Unfortunately, much of the government revenue raised to service debts is lost to corruption, making the cost of doing business and living very high.
Job losses in the formal and informal sectors and business closures have increased the number of people with no or reduced income. By the end of 2020, Kenya had gained an additional 2 million new poor, according to the World Bank. This is significant because small and medium-sized businesses constitute 98 per cent of all businesses in Kenya. And they create 30 per cent of jobs annually and contribute nearly three per cent of GDP.
The government of the day should focus on making Kenyans’ lives a little easier by putting in place policies and intervention measures to cushion the population against food insecurity
Measures include the provision of emergency food assistance; adoption of food safety nets; food subsidies; cash transfer; food for work and food for training; school feeding programmes; adjustments in trade and tax policy measures; enhancement of agricultural production through agricultural input subsidies and increased administered prices for producers should be strengthened in the short-term approach.
Long-term mitigative measures that include investment in agricultural research; increased investment in key agricultural services; investment in local infrastructure; investment in rural financial services, markets and linkages; investment in teleprocessing; investment in food distribution systems and macro-economic policy management should be in consideration and in place, devoid of politicisation.
Key stakeholders in the food sector should continue to analyse food prices and related issues, and come up with strategies for early warning to avert the negative effects of high food prices in the future.
The relevant authorities need to put in place mechanisms to respond to early warning of disasters such as droughts and floods.

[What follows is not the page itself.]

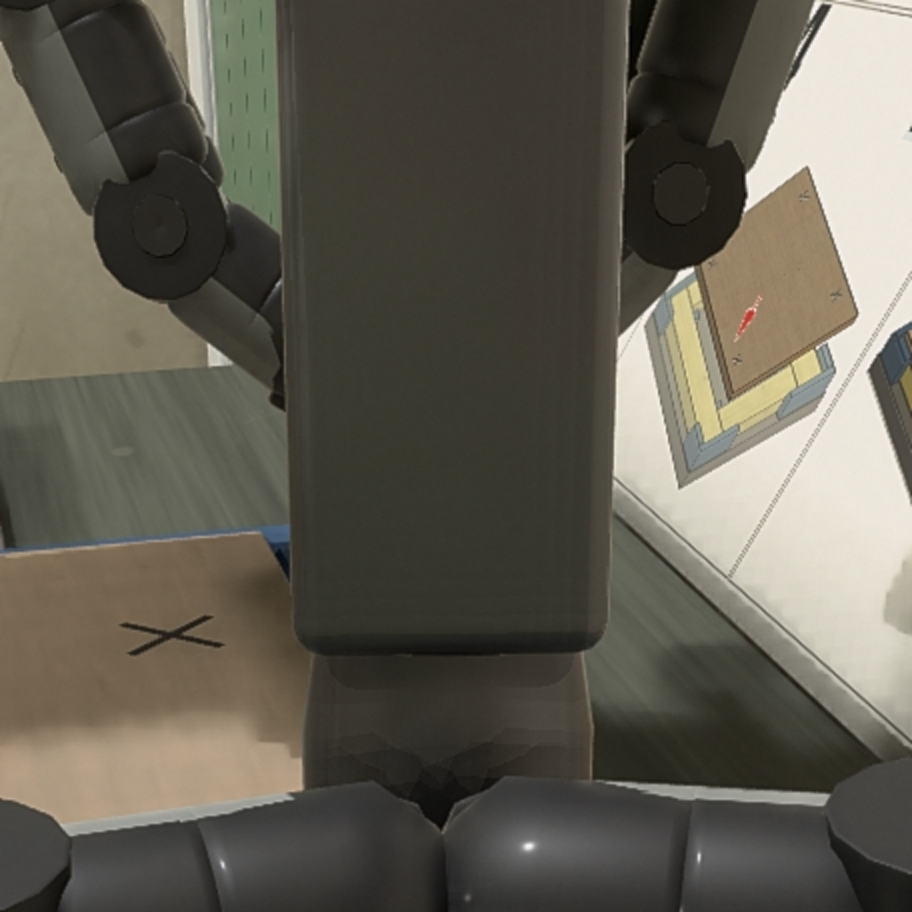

There is a need to increase agricultural productivity. This requires the government to expedite the implementation processes for the various formulated policies.

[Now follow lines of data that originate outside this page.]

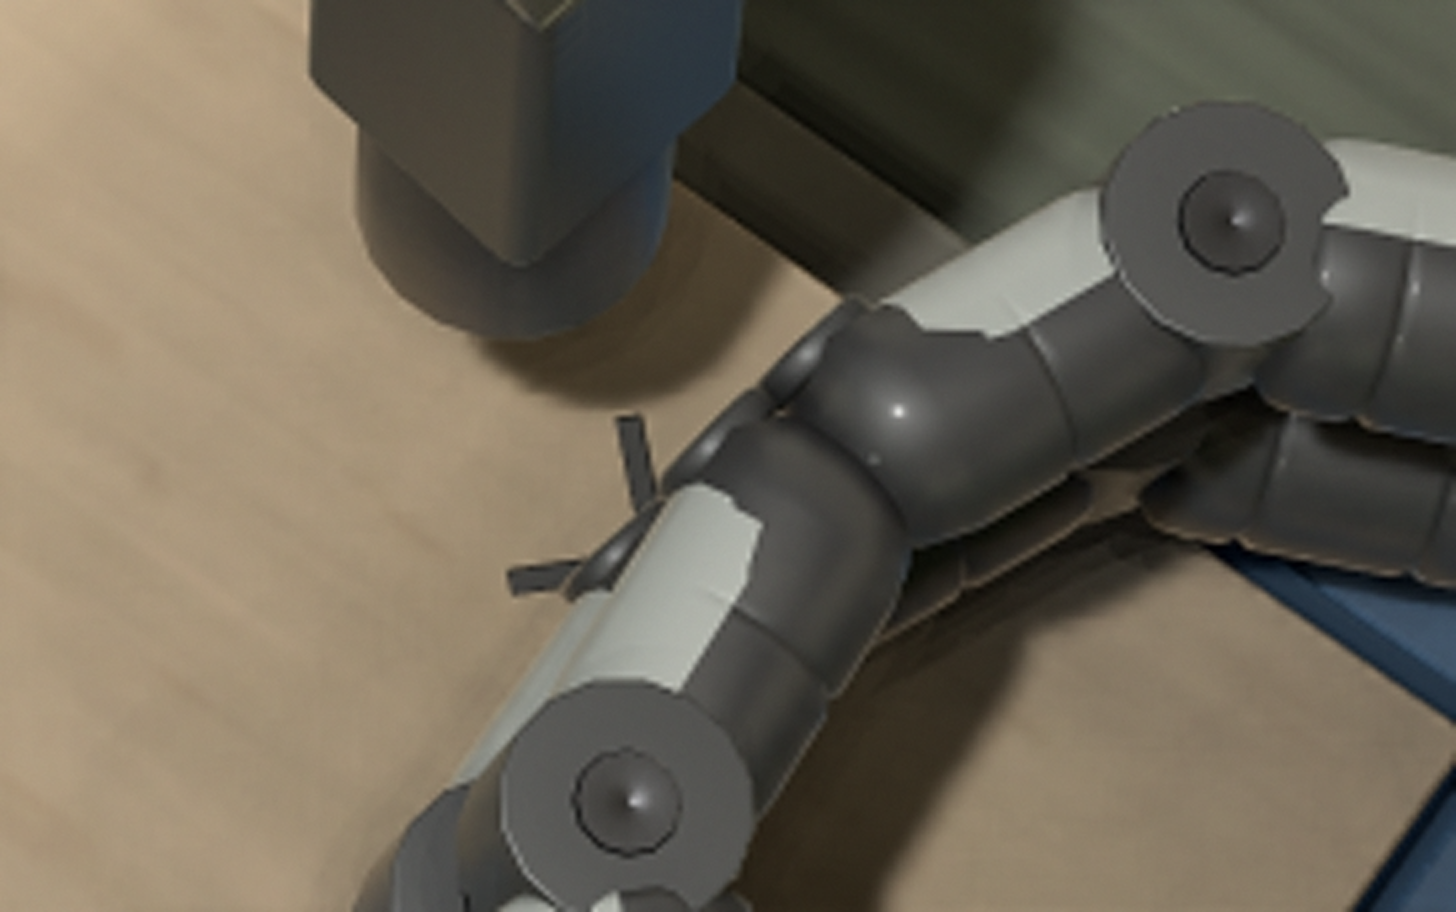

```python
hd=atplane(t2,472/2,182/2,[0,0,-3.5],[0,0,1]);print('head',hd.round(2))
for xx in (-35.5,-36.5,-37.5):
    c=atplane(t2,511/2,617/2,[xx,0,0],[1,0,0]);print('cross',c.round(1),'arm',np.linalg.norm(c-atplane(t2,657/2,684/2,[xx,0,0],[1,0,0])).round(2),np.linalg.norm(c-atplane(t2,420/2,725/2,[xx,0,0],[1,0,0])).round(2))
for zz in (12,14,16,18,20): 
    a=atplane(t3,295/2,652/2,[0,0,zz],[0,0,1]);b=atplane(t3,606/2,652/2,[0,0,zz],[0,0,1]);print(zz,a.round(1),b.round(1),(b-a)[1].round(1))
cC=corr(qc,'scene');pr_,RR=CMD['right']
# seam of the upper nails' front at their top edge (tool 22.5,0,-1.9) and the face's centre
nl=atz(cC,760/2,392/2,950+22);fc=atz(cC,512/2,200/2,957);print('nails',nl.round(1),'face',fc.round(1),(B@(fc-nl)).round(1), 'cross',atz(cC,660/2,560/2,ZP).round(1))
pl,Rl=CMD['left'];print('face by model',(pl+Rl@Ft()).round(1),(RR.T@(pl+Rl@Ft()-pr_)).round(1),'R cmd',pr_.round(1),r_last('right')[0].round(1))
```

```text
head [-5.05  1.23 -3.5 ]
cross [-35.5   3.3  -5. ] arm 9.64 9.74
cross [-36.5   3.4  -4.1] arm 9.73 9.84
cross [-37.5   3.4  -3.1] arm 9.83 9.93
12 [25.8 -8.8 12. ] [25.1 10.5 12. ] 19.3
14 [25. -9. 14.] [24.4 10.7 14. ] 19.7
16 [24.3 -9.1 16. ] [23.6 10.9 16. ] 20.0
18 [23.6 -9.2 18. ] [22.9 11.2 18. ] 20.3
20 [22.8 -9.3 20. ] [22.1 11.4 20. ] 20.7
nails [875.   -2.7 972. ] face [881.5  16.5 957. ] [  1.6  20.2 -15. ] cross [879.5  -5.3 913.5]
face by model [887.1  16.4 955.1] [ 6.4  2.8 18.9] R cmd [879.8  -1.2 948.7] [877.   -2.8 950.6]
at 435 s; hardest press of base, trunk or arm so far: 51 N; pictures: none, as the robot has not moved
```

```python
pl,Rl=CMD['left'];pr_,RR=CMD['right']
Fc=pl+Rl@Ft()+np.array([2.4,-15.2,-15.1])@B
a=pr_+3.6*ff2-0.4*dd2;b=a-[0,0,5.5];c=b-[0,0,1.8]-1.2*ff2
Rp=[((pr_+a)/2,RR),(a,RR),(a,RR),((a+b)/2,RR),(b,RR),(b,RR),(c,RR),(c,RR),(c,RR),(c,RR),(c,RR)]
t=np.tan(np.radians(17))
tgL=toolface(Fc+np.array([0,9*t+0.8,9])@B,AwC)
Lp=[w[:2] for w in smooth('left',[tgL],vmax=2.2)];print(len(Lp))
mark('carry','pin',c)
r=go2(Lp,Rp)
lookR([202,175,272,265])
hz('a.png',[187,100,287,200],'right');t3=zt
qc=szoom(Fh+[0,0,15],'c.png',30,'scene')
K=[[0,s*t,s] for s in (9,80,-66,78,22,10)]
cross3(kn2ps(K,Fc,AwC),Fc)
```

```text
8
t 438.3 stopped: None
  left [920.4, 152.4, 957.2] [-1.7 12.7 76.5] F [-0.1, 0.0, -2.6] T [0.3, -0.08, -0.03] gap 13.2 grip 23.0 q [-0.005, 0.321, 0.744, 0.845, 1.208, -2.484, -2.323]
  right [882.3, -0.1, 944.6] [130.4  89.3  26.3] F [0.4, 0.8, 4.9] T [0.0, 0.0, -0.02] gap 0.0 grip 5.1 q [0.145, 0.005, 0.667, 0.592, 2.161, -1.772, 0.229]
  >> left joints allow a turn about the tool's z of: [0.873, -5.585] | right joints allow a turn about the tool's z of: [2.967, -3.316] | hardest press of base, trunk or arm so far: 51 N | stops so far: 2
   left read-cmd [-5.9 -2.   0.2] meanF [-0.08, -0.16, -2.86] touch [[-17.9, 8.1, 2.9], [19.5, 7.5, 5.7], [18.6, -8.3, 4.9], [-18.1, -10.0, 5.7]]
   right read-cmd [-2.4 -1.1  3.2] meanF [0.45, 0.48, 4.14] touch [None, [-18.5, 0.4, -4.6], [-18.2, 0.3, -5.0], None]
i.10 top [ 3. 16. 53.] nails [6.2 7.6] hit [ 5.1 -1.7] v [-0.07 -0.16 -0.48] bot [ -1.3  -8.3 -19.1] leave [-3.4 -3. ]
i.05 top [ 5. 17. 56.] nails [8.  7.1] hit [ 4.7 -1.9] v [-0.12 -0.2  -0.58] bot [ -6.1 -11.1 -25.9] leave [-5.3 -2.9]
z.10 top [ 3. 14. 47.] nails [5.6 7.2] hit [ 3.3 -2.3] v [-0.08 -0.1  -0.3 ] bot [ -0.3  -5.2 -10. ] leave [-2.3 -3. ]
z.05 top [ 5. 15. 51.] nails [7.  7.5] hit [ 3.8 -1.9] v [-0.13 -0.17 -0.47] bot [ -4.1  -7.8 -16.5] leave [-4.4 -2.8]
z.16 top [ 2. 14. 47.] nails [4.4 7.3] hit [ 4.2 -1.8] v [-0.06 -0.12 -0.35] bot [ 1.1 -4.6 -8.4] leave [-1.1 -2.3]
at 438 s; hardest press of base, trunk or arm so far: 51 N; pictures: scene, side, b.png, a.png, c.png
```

KARI, the main agricultural research institution, adopted a value chain analysis framework. This is critical and bound to help identify who does what at what point of the value chain and who is likely to benefit or bear the costs of implementing the proposed interventions.
The identification of bottlenecks and addressing the same along the value chain will improve efficiency and increase output in the value chain, which may result in stabilising or reducing the food price crisis. This calls for various stakeholders engaged in agriculture and related activities to work together for better results.